Abstract
OBJECTIVES
To determine the incidence, triggers, and timing of myocardial injury during reoperation for coronary artery bypass surgery.
DESIGN
Prospective observational.
SETTING
One tertiary care university hospital.
PARTICIPANTS
15 patients undergoing reoperation.
INTERVENTIONS
Multilead electrocardiographic monitoring approximately every 3 minutes during surgery.

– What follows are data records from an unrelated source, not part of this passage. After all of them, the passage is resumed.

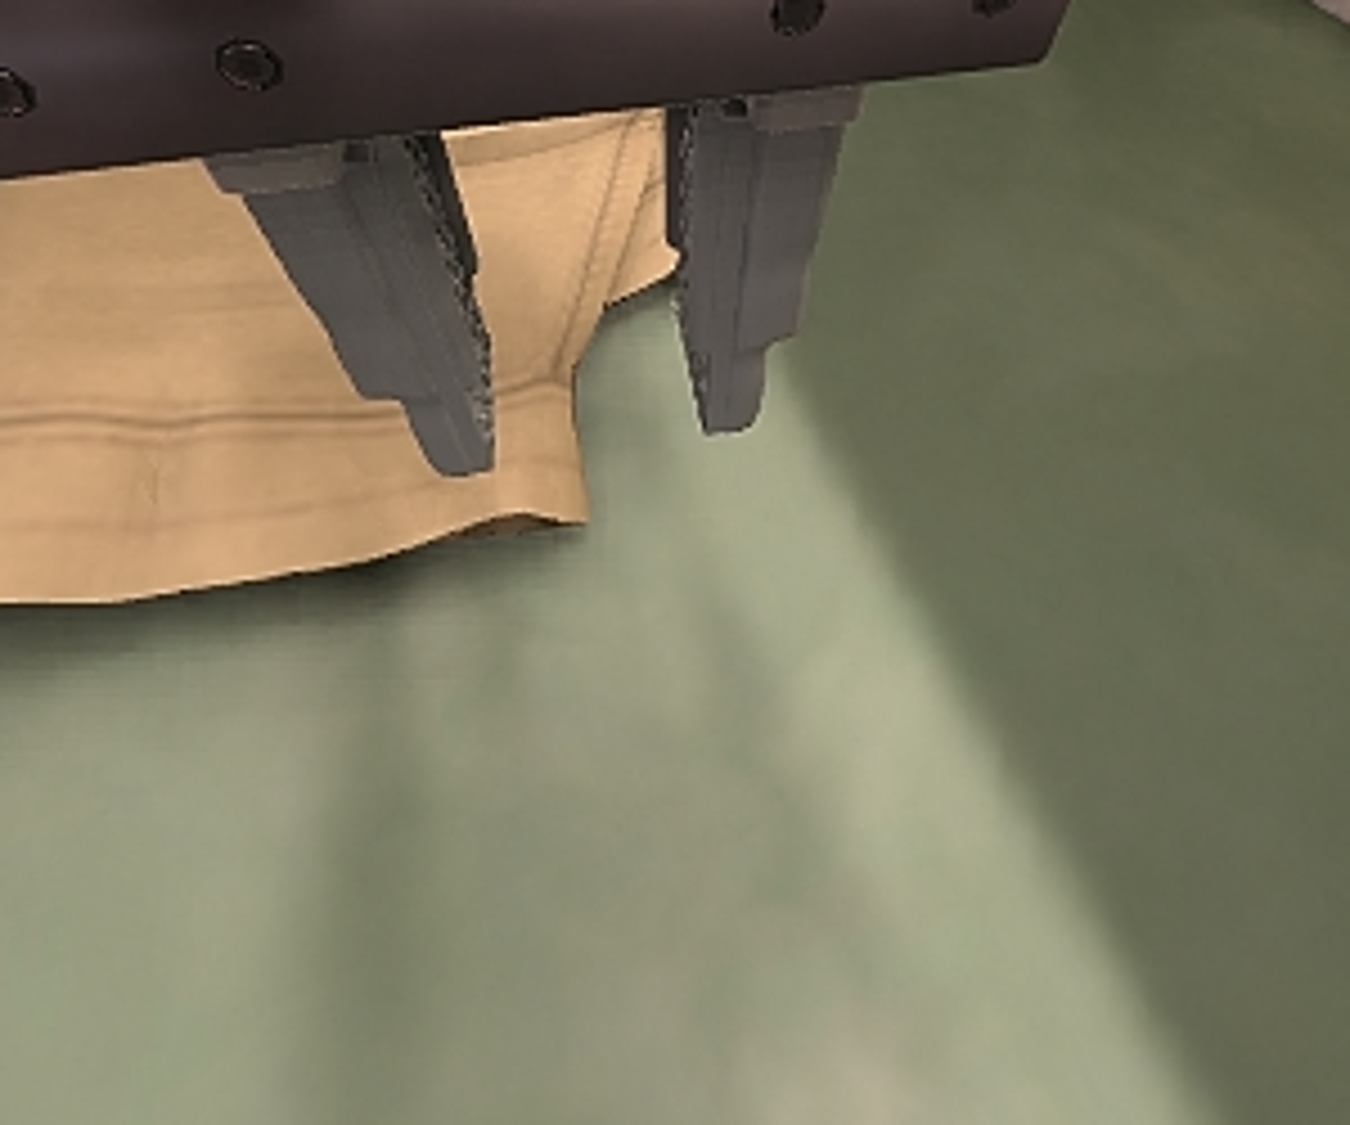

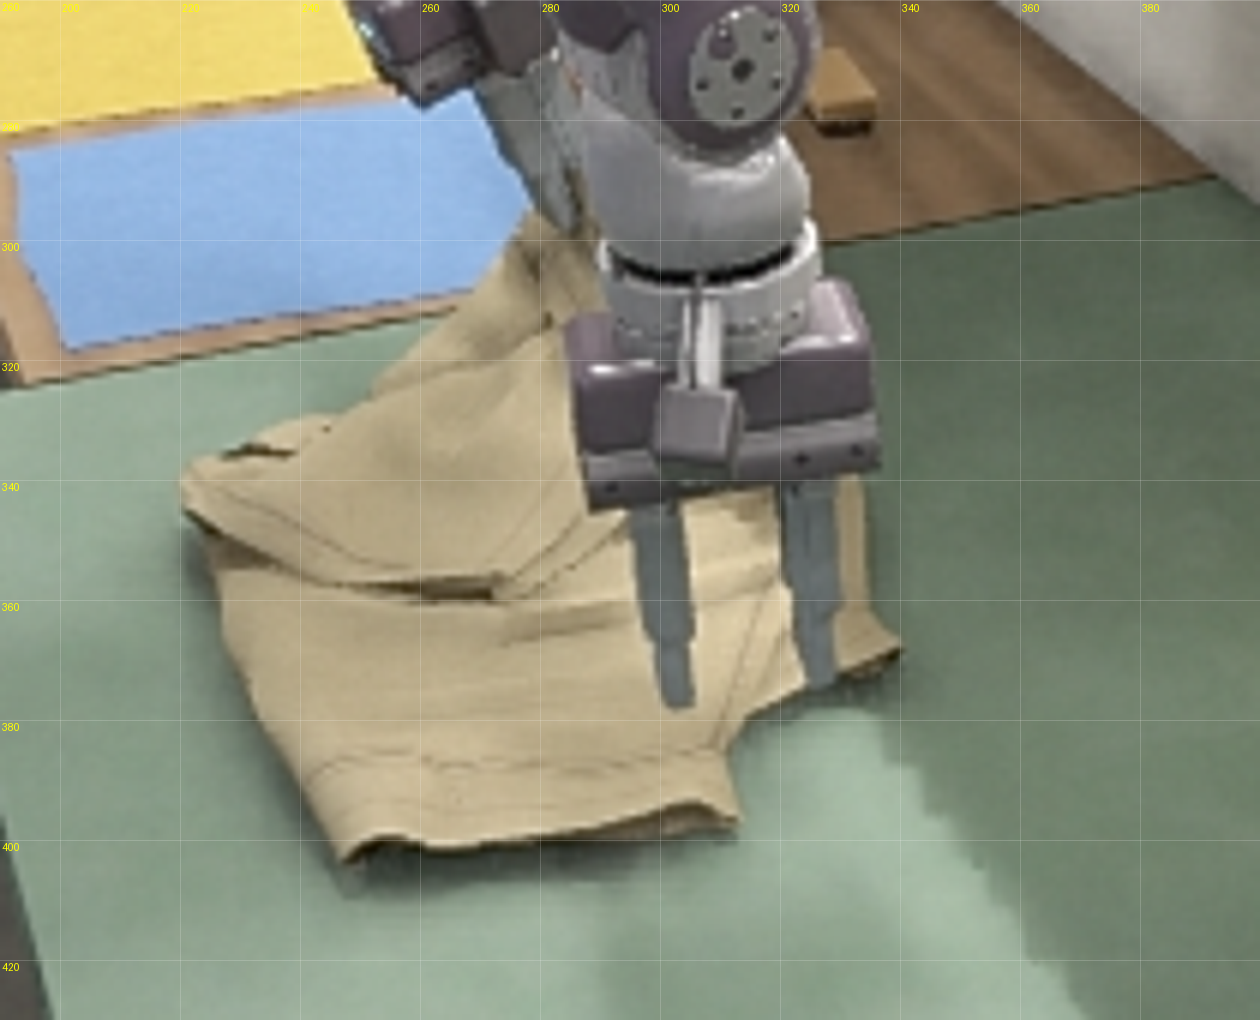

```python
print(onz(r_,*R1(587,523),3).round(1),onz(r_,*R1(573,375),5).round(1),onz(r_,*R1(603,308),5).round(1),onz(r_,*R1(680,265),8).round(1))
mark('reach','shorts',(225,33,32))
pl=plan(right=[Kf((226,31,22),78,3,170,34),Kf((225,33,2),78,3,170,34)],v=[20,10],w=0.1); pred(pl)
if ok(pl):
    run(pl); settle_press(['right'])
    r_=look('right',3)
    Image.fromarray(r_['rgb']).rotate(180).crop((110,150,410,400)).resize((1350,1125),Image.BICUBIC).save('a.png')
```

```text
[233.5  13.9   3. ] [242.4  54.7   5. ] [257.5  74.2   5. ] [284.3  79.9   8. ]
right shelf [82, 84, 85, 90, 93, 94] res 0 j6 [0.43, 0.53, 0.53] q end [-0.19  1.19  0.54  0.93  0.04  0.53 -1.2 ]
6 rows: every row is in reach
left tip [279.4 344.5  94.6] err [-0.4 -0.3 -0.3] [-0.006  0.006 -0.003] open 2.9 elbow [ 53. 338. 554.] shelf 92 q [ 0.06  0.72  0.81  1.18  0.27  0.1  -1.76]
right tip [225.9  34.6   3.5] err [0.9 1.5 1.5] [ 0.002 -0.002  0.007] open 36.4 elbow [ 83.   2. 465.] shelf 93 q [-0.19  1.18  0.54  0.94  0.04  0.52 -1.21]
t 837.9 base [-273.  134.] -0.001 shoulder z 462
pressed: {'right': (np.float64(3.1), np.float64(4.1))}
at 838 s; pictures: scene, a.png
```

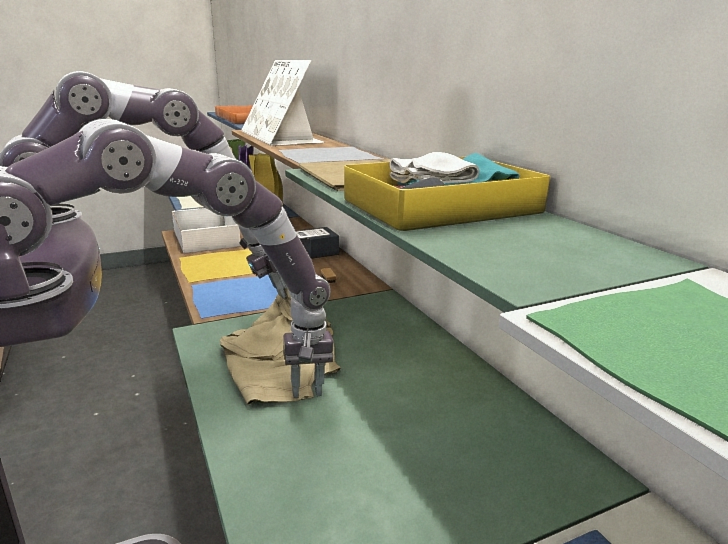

MEASUREMENTS AND MAIN RESULTS
The occurrence of a new ischemic ST elevation or depression on the electrocardiogram (ECG) was determined. A major deterioration in ventricular function after cardiopulmonary bypass (CPB) also was determined. Peak creatine kinase myocardial band (CK-MB) > or = 25 IU/L was considered to be the marker of myocardial injury. Seven patients demonstrated myocardial injury, all intraoperatively. Five of these patients had new ST elevation episodes before CPB. Three of the episodes were temporally associated with an abrupt increase in the heart rate. The other two episodes were temporally associated with surgical manipulation of the heart and the old grafts. The sixth patient had a significant deterioration of ventricular function during CPB. One of the patients who had ST elevation before CPB and the seventh patient developed ST elevation towards the end of protamine administration.
CONCLUSIONS
In patients undergoing reoperation, the intraoperative incidence of myocardial injury, especially before CPB, was found to be substantially higher than that previously reported.